The 74LS138 decoder with its address selection lines connected to pins Phi2, R/W and A0 depending on what's happening on the bus will select output pins that drive DS1685 control signals: ALE, /WR and /RD. So for example when the A0 is low and the CPU is in the write cycle (R/W=0, Phi=1), the 138 decoder will drive line Y1 low and through inverter it will drive line ALE on DS1685 high latching the value that is currently on data bus in the internal DS1685 address register.
This is how we provide address for the internal register and write value to it:
RTC=$C100
WRADDR=RTC
WRDATA=RTC+1
...
LDA #InternalRegAddress
STA WRADDR ; write address of reg. to RTC: A0=0, R/W=0, access phase Phi=1, DS1685 will latch the #InternalRegAddress (ALE=1)
LDA #SomeValue
STA WRDATA ; write value to register address latched previously, A0=1, R/W=0, Phi=1 -> Y5=0 (/WR=0 on DS1685)
...
Now if we want to read a value from an internal DS1685 register, we need to make 138 to latch address of register first using above technique and drive /RD ping of DS1685 low:
...
LDA #InternalRegAddress
STA WRADDR
LDA WRDATA ; A0=1, R/W=1, Phi2=1 -> Y7=0 (/RD=0 on DS1685, will put data on the bus, which we get in Acc.).
...
I hope this explains the theory of operation. So, I am not surprised this works, a rather clever circuit by Chris Ward. I am stunned why it does not work connected on the CPU bus side. It looks like my I/O bus interferes here somewhat, but I see no reason why?

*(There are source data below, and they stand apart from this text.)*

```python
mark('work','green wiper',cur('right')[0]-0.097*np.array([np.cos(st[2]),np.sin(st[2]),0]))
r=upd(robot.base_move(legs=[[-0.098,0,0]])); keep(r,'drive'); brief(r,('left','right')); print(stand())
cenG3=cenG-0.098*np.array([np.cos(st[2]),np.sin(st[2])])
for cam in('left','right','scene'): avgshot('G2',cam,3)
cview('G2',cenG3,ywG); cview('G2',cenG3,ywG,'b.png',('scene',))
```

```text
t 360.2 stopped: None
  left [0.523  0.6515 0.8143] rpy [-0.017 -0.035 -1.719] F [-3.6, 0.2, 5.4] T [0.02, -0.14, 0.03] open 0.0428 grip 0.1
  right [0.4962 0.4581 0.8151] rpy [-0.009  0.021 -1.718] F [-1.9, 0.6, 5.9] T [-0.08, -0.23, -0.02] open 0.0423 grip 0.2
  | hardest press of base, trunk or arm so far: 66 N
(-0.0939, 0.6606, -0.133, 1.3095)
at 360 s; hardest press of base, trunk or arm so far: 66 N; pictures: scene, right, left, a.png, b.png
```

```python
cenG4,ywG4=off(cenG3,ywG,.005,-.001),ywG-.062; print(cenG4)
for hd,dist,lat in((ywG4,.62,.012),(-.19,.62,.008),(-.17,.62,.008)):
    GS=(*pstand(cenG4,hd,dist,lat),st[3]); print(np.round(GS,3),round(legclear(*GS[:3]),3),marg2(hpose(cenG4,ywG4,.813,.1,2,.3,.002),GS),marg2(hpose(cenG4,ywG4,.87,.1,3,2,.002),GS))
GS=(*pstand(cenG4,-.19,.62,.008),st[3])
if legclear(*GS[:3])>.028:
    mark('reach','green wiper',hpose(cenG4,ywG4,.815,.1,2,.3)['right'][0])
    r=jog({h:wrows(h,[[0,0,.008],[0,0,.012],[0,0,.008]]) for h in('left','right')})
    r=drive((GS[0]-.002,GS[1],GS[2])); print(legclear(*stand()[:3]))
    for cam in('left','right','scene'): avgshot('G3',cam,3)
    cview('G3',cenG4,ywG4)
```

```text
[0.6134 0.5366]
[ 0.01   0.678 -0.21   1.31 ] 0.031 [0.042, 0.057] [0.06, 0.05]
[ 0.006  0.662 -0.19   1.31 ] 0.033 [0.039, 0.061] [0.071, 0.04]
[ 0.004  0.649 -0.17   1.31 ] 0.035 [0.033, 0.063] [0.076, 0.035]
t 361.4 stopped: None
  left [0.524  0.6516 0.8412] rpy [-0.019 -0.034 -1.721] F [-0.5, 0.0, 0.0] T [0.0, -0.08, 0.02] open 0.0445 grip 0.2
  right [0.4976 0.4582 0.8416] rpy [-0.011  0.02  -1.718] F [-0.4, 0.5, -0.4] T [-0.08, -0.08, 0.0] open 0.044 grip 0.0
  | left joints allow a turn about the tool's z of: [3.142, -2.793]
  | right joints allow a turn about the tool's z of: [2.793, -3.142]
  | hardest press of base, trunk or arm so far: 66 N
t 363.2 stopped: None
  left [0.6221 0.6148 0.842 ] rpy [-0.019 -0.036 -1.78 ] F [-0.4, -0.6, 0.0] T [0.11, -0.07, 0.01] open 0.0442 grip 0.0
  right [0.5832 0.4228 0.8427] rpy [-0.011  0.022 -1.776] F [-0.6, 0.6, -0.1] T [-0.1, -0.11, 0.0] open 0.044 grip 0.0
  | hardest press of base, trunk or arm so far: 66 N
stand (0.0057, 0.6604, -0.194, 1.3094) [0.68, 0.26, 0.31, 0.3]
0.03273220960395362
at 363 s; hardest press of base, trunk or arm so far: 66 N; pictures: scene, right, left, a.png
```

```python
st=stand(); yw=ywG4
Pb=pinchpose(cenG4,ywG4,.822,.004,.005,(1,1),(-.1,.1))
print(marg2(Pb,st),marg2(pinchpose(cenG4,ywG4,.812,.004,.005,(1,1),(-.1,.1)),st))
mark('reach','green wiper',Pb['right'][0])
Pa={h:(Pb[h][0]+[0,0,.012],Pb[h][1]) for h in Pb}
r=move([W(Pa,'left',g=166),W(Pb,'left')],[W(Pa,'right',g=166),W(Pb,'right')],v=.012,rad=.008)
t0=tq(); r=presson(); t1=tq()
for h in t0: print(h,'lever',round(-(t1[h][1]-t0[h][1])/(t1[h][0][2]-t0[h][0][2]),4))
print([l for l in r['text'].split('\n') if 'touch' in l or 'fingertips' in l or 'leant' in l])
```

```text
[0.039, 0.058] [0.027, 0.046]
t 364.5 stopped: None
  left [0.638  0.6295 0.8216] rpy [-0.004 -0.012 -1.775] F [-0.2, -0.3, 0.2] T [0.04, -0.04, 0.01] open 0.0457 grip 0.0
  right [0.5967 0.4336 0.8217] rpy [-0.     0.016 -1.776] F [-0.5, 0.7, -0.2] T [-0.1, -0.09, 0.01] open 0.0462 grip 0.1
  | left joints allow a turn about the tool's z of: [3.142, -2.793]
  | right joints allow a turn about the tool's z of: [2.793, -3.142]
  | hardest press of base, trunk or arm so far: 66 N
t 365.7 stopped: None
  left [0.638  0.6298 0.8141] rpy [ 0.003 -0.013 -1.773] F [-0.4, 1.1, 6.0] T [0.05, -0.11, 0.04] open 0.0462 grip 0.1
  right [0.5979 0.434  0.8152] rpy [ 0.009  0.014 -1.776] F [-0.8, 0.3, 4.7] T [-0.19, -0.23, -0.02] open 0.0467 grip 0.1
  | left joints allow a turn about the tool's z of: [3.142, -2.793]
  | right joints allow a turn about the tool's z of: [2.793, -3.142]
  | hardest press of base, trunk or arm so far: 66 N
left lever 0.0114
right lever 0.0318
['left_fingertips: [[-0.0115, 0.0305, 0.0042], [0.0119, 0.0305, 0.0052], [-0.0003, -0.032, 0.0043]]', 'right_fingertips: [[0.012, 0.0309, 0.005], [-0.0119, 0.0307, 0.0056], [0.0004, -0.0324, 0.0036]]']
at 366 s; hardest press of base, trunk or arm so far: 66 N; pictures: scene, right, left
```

FYI - there was another technique to use DS1685/1687 chip on non-multiplexed bus, which required almost identical software driver coding that I figured out independently before and then I also found on the internet here:
http://www.waveguide.se/?article=ds1685-rtc-on-the-motorola-busThis also worked on my I/O side of bus, but not on the CPU side. Also that circuit was sensitive to propagation times. E.g. when I modified my I/O bus circuit to gate the data bus with extra signal A10 (thus adding 2 gates on the way of I/O selection signal in my glue logic), it also did not work on the I/O side.
Suspected here is a tight timing requirement of the DS1685 chip, which on the multiplexed bus simply loads address and data in a single data access cycle, which here I emulate by software.
Since I encountered this problem I made several revisions of my design as I found and corrected following errors:
* I have been using Phi2 in my address decoding scheme. I consulted the literature and found that this is not proper technique. The system worked though.
* I have been enabling I/O bus for full range of I/O, instead of $C400..$C7FF, which caused bus contention on the CPU side if I tried to use I/O device in range $C000..$C3FF connected on CPU bus side.
* I have not been using Phi2 signal to enable/disable data signals buffer between CPU bus side and I/O bus side, creating possibility for data contention or corruption.
Still no luck with the RTC. I wonder if using PIA chip (e.g.: MC6821) to drive DS1685 would help me to better emulate the multiplexed bus timing. Sure it would complicate software driver a bit, but perhaps I would get consistent operation out of the darn thing (assuming there is no error in my buffered I/O design, which seems to work fine for my UART circuit).